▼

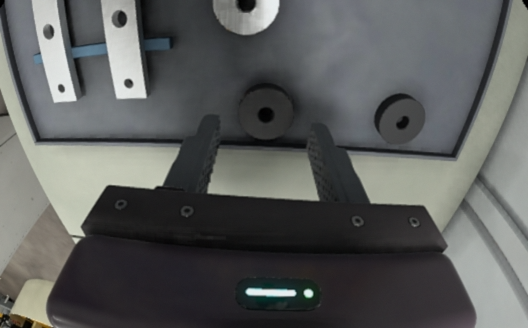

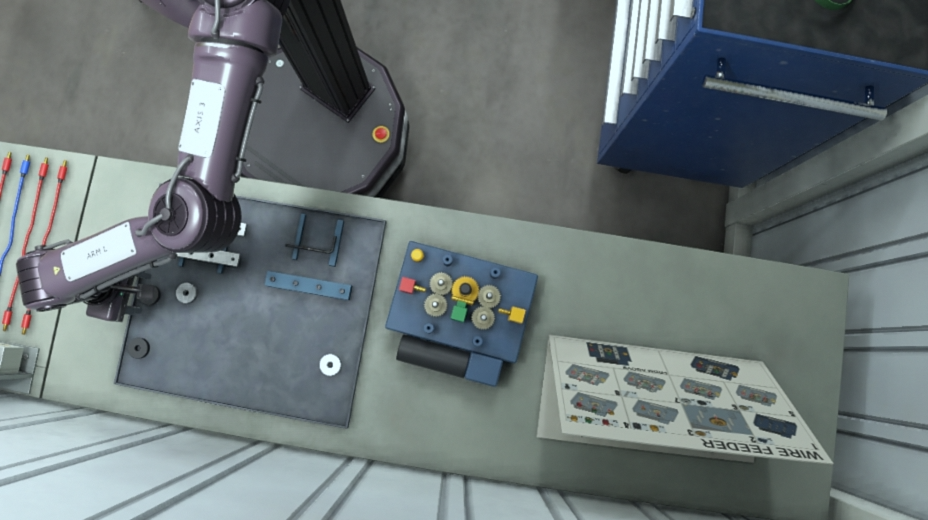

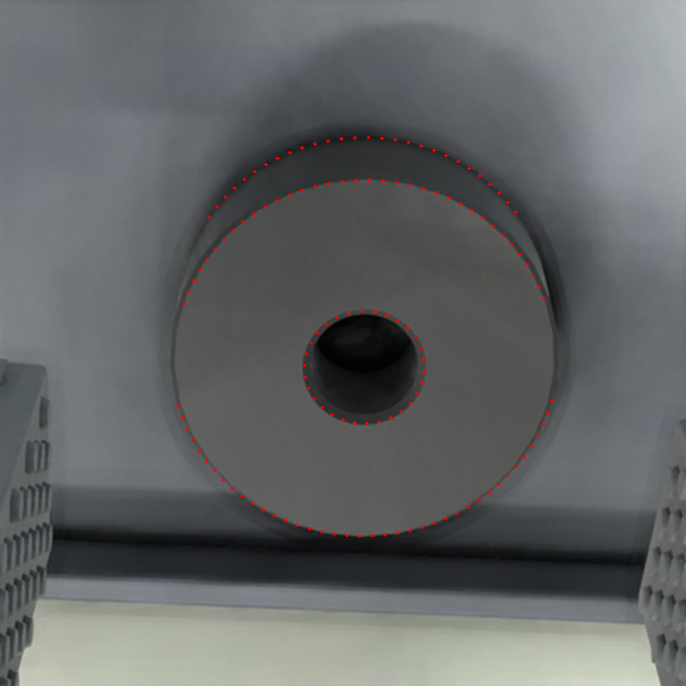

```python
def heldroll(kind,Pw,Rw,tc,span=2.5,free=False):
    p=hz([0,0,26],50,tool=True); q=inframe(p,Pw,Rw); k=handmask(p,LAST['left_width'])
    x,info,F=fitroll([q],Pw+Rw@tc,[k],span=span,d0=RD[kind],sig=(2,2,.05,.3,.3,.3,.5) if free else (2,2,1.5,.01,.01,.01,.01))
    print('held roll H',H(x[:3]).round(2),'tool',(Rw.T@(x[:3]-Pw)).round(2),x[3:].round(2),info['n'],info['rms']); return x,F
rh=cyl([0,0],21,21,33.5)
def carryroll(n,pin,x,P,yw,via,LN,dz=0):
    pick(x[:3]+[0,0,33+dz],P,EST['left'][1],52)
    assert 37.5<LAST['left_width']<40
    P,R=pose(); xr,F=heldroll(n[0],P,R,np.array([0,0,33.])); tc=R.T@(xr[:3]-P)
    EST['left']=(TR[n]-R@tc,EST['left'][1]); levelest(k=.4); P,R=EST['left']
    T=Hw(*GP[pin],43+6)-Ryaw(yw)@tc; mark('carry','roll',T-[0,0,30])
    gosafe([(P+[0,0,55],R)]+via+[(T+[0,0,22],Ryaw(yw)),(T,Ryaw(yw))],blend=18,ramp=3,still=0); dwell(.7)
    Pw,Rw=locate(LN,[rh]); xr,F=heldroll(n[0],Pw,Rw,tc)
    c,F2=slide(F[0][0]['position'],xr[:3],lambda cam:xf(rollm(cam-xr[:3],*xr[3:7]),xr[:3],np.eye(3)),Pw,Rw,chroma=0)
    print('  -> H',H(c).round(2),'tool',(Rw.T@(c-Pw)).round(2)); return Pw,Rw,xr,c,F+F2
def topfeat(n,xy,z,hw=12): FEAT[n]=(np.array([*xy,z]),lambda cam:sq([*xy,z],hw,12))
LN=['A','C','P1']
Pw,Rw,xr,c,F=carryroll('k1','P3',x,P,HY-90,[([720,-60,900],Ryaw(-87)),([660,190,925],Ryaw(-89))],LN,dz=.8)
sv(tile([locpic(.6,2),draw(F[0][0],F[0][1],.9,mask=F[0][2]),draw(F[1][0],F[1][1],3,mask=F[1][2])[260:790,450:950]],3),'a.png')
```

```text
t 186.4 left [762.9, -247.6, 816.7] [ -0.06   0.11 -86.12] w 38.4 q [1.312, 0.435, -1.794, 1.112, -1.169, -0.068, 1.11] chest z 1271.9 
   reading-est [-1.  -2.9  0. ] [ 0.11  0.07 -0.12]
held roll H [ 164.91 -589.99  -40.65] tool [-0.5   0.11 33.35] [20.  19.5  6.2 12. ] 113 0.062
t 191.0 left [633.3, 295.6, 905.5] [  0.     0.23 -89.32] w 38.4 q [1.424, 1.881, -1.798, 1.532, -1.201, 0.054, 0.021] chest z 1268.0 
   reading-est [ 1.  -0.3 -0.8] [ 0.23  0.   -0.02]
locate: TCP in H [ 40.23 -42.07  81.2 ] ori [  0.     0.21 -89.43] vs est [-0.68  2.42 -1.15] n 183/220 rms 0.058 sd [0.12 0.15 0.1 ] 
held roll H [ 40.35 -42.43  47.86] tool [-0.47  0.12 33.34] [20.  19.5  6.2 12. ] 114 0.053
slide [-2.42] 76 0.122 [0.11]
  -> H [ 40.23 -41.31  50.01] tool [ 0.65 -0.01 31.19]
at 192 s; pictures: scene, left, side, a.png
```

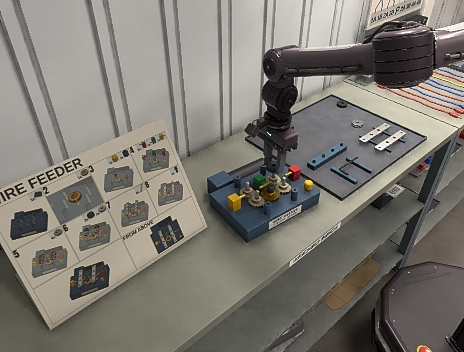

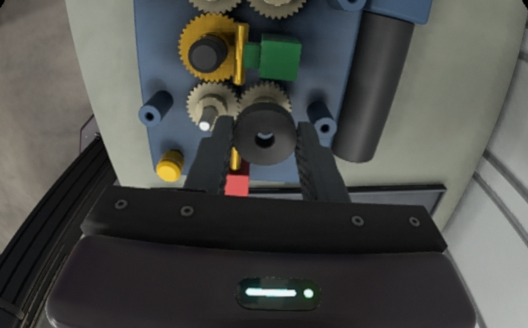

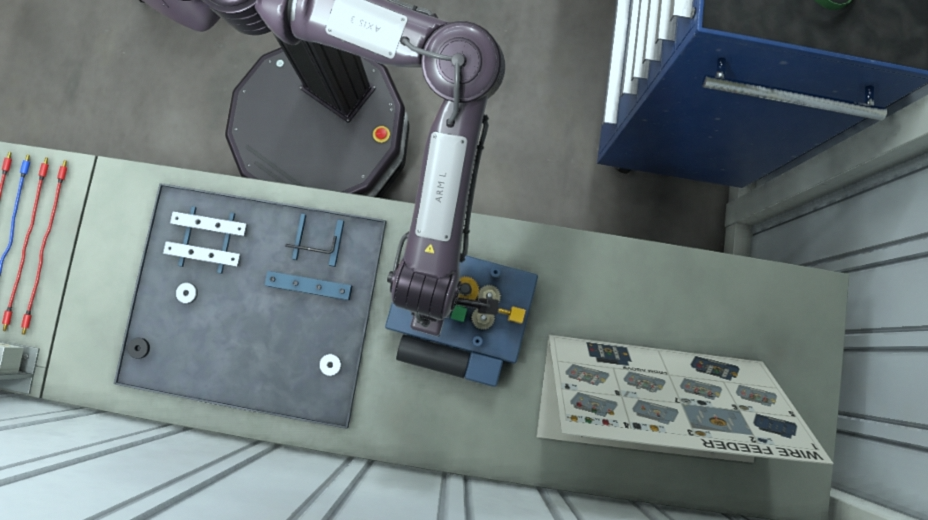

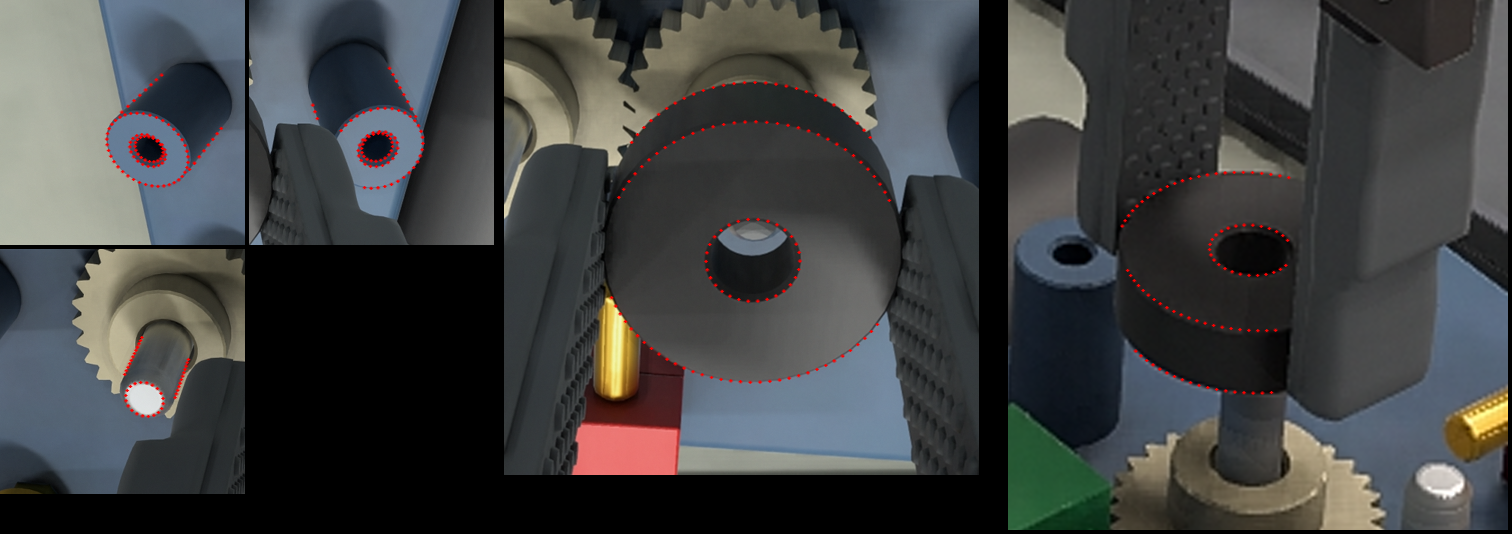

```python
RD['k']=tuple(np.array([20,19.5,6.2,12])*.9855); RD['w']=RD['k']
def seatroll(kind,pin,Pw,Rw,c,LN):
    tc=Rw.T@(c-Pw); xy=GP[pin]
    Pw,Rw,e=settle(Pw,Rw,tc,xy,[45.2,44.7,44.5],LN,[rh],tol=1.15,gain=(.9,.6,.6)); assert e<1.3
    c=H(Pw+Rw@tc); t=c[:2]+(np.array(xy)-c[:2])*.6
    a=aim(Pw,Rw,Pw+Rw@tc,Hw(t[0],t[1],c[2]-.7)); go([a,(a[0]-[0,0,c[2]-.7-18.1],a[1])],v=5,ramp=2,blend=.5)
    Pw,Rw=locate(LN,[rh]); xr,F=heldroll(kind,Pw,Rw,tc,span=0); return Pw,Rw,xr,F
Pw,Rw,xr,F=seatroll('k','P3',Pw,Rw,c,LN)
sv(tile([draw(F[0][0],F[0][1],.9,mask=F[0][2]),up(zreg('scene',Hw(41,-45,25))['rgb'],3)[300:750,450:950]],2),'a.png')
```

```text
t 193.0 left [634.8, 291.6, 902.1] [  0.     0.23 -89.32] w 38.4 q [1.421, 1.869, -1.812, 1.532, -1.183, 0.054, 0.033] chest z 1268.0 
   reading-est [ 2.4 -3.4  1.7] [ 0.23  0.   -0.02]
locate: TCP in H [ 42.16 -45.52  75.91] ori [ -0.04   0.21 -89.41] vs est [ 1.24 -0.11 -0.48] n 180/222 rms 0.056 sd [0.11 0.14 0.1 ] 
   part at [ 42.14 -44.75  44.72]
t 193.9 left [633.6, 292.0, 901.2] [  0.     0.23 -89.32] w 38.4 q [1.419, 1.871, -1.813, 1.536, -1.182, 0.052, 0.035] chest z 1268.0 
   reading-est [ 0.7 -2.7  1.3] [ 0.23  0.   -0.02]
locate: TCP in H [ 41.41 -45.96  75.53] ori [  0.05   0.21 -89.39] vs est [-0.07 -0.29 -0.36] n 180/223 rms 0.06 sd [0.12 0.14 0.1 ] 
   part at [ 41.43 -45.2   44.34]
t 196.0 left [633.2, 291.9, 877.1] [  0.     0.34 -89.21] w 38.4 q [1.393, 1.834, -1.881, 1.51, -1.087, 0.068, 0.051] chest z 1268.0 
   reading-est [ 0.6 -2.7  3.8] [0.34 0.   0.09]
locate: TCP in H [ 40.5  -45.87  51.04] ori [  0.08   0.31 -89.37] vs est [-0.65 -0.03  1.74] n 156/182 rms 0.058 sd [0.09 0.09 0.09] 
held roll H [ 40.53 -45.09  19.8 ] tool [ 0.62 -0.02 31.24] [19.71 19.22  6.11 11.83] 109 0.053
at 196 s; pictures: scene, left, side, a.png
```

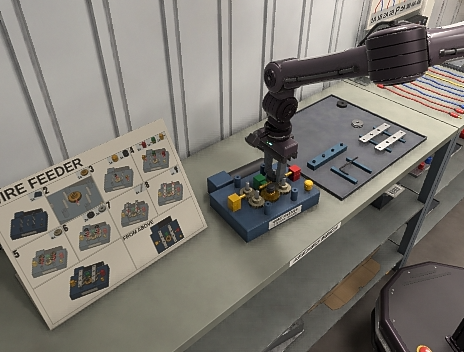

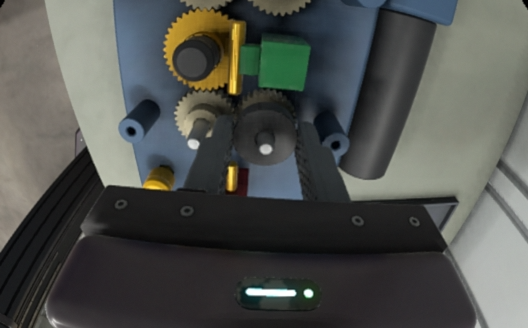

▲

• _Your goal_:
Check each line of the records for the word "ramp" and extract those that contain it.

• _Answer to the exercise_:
    gosafe([(P+[0,0,55],R)]+via+[(T+[0,0,22],Ryaw(yw)),(T,Ryaw(yw))],blend=18,ramp=3,still=0); dwell(.7)
    a=aim(Pw,Rw,Pw+Rw@tc,Hw(t[0],t[1],c[2]-.7)); go([a,(a[0]-[0,0,c[2]-.7-18.1],a[1])],v=5,ramp=2,blend=.5)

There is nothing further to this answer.